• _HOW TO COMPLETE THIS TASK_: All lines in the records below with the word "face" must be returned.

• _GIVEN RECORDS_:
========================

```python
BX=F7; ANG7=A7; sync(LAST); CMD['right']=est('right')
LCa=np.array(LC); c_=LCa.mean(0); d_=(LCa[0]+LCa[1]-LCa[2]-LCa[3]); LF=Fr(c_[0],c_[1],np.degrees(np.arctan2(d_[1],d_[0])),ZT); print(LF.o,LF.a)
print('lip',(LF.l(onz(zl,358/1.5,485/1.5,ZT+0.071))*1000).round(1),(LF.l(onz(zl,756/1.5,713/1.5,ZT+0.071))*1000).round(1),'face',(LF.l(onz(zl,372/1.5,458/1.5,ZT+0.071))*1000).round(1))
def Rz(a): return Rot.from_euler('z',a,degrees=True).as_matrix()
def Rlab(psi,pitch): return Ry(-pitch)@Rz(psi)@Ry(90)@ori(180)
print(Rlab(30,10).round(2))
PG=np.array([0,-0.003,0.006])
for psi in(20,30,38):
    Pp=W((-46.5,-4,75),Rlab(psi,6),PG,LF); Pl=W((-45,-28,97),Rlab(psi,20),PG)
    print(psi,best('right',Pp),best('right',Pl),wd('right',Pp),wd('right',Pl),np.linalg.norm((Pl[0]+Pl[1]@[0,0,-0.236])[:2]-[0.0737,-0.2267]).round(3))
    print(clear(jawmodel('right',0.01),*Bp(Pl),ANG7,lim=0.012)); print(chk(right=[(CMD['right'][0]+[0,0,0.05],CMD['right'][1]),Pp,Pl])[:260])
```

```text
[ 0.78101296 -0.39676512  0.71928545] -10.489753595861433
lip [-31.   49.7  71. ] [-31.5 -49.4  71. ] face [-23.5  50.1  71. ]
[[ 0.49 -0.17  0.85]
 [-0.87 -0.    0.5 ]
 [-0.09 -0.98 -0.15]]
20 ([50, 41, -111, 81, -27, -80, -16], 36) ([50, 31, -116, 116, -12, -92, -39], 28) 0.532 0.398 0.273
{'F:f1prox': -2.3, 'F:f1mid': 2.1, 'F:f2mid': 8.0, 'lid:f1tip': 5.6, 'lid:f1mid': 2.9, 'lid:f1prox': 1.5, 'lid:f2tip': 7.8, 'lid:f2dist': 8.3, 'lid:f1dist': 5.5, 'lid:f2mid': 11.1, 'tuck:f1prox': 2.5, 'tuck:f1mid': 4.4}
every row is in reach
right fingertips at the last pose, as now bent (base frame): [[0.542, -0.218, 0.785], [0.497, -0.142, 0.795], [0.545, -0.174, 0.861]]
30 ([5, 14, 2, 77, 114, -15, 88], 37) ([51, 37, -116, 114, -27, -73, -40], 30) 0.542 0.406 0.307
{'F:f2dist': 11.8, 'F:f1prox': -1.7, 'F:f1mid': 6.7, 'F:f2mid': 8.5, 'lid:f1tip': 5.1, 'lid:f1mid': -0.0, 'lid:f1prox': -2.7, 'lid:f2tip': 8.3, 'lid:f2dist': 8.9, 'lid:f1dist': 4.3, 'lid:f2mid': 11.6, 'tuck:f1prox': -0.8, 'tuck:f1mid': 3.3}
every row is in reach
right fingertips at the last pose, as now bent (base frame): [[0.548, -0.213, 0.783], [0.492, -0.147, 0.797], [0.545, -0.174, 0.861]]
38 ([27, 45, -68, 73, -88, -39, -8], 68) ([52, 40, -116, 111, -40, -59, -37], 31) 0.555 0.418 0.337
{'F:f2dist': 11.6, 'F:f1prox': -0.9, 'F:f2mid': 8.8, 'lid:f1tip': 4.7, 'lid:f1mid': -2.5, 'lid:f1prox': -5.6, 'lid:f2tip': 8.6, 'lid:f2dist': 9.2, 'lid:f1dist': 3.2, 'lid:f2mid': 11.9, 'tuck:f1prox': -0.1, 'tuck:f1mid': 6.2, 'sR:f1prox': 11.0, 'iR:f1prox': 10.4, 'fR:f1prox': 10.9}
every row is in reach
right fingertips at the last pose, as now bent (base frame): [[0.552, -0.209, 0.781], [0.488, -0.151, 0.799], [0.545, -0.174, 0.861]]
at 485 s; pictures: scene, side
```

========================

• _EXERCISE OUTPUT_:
print('lip',(LF.l(onz(zl,358/1.5,485/1.5,ZT+0.071))*1000).round(1),(LF.l(onz(zl,756/1.5,713/1.5,ZT+0.071))*1000).round(1),'face',(LF.l(onz(zl,372/1.5,458/1.5,ZT+0.071))*1000).round(1))
lip [-31.   49.7  71. ] [-31.5 -49.4  71. ] face [-23.5  50.1  71. ]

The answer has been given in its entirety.